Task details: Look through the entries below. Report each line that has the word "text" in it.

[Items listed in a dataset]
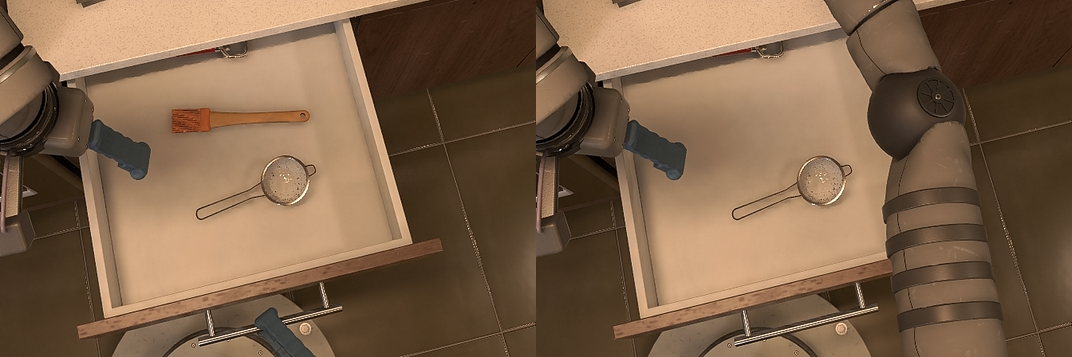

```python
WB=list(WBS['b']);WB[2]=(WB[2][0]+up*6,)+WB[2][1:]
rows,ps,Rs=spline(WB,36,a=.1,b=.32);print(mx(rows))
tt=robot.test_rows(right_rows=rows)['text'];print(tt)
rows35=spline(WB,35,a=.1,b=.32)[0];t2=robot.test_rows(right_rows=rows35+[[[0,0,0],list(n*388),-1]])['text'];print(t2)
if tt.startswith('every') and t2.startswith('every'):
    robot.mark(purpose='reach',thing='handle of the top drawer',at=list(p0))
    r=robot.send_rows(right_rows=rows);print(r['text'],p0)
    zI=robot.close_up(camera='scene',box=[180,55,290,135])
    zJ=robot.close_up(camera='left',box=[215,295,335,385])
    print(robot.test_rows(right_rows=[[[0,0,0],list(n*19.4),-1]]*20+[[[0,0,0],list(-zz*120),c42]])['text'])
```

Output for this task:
tt=robot.test_rows(right_rows=rows)['text'];print(tt)
rows35=spline(WB,35,a=.1,b=.32)[0];t2=robot.test_rows(right_rows=rows35+[[[0,0,0],list(n*388),-1]])['text'];print(t2)
    r=robot.send_rows(right_rows=rows);print(r['text'],p0)
    print(robot.test_rows(right_rows=[[[0,0,0],list(n*19.4),-1]]*20+[[[0,0,0],list(-zz*120),c42]])['text'])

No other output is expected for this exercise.